My route takes me from Ocala to Jackson. Jackson to Maybury. Maybury to Hedding. Hedding to Coleman. Coleman to De La Cruz. De La Cruz to Central Expressway. Central Expressway to Bowers. As the area outside my car shifts from residential to industrial, I consider how eastside sometimes seems to actively thwart gentrification. The Filipino restaurant on Alum Rock and Jackson used to be a Carl’s Jr., the Coffee Lovers on Tully, a Carrows (which, oddly enough, opened three years after Applied Materials, also in Santa Clara). Lucky became a Mi Pueblo before it turned into Cardenas. The old Safeway on story is now a Food Maxx.
I’m not sure how permanent any of this is.
I guess that’s this city’s unofficial slogan.
It’s still here

The parking lot is slick and littered with yellow, orange, and brown leaves. It feels like being in a hall of mirrors, in the rain, almost every surface is reflective. I park next to a smoking shelter – something I didn’t know existed before today. It resembles an extremely misplaced bus stop – greyish teal, covered in foggy plexiglass. Between the three, semi-translucent walls sits a calf-tall wooden slat bench and a trash can. The shelter’s overhang is generous, stretching out a solid 8 to 10 feet, surpassing the bench below. I wonder who or what is supposed to be sheltered here. Is it a place for the smoker to be sheltered from the surrounding toxicity, or the surrounding toxicity from the cigarette smoke? I was accidentally placed in the sex ed version of science class twice in 7th grade, which means I carried around both a flour baby and an egg baby, but never learned about the periodic table. I’ve still never taken a chemistry course, but I do know there are lots of rules around mixing things. Perhaps that’s the objective here. I later find out that these are littered all over campus.

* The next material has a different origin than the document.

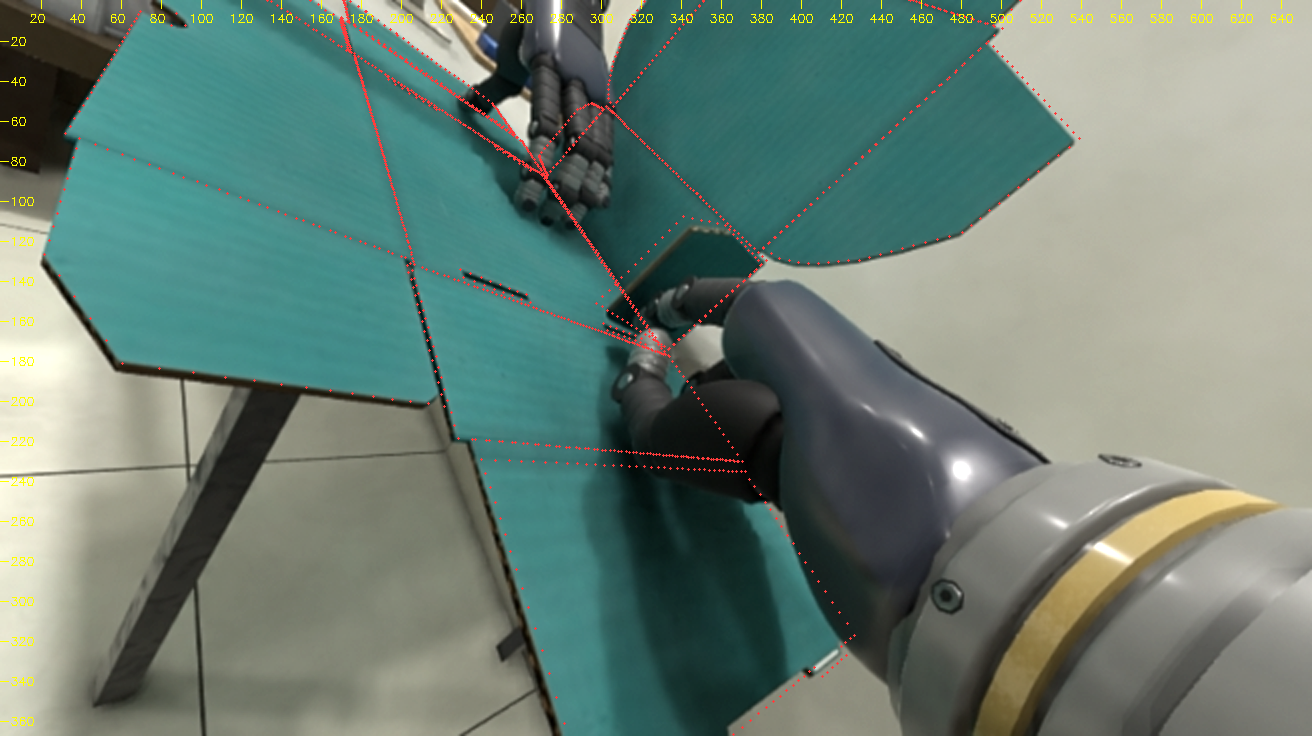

The campus itself is huge. Large cement buildings, some more 80’s looking than others. There appears to be 11 buildings in total, complete with a basketball court and bbq area. There are cars here, but I have not seen one person, save for a security guard making his way around in a white Toyota Tacoma.

Silicon is special
“Silicon is special because it’s what’s called a semiconductor, which means that depending on how it’s treated it can conduct or block the flow of electricity. This makes it ideal for supporting the millions of tiny transistors necessary for a modern computer chip. Because these transistors are so small – the silicon base needs to be absolutely flawless.”

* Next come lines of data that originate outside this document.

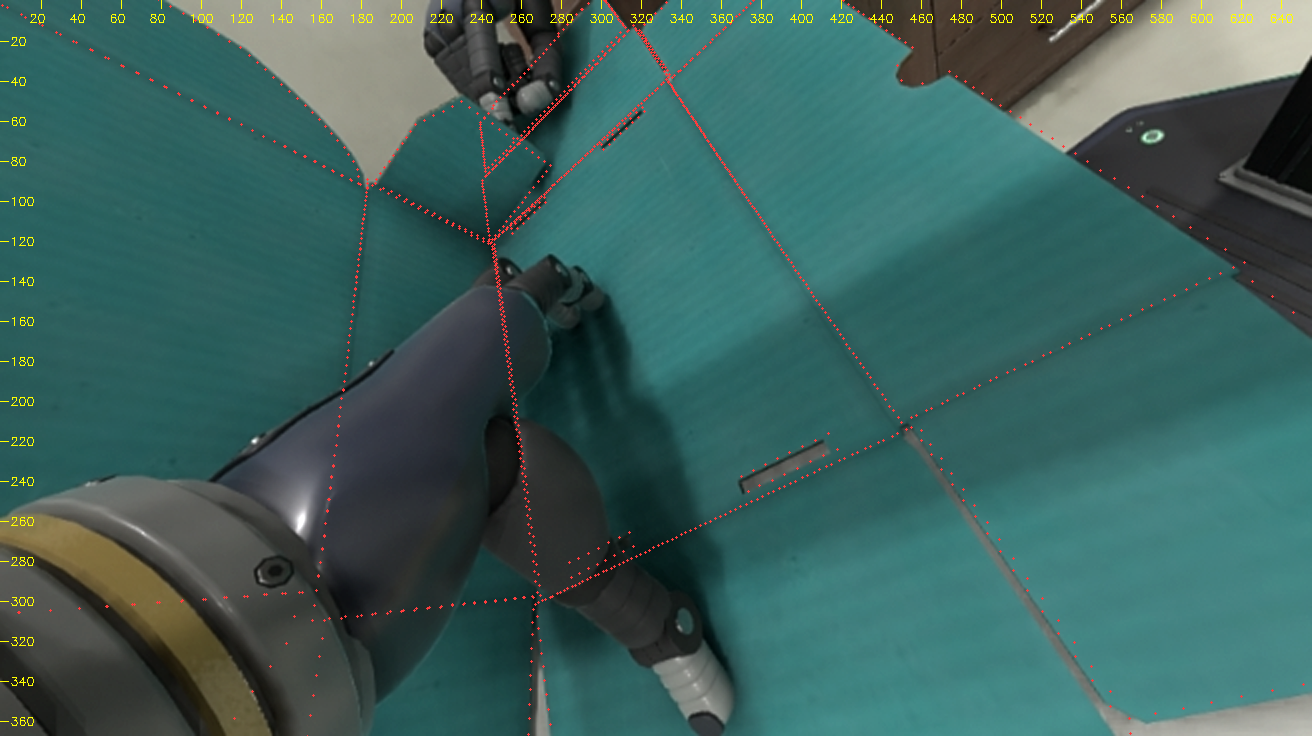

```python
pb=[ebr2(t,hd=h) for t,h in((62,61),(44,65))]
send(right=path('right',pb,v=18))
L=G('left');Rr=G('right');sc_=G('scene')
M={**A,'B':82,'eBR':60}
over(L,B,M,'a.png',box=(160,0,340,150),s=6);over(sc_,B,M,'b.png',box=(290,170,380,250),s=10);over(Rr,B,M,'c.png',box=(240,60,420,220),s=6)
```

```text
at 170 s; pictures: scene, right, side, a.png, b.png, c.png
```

-How do they make Silicon Wafers and Computer Chips video on YouTube by cplai
While Applied Materials never made the silicon wafers themselves, they made the machines other companies used to make silicon wafers. Manufacturing stuff to manufacture silicon wafers is simultaneously an exceptionally toxic and extremely clean process. In the 1970’s Applied Materials used all kinds of industrial solvents for cleaning and degreasing, and by the 80’s they were the first semiconductor equipment maker to manufacture complete systems in cleanrooms.
I watch a handful of videos on about silicon wafer manufacturing on youtube, mostly grainy and from the early late 1990’s and early 2000’s. The silicon resembles mercury. Slick and silver. Pillaged and profitable. An add pops up for a build-your-own-wafer site called Wafer Pro. I begin the process to get a quote. There are too many options with big words I don’t have the energy to look up. I close the browser window and reopen it.
A silicon wafer looks very 90’s in a lot of ways. Perhaps that’s because it reminds me of the music-generating underbelly of a CD. Round like a CD, it is covered in a shimmery waffle pattern – gold or silver. I soon learn that the pattern is a wafer pattern, not a waffle pattern, although to be honest they look exactly the same.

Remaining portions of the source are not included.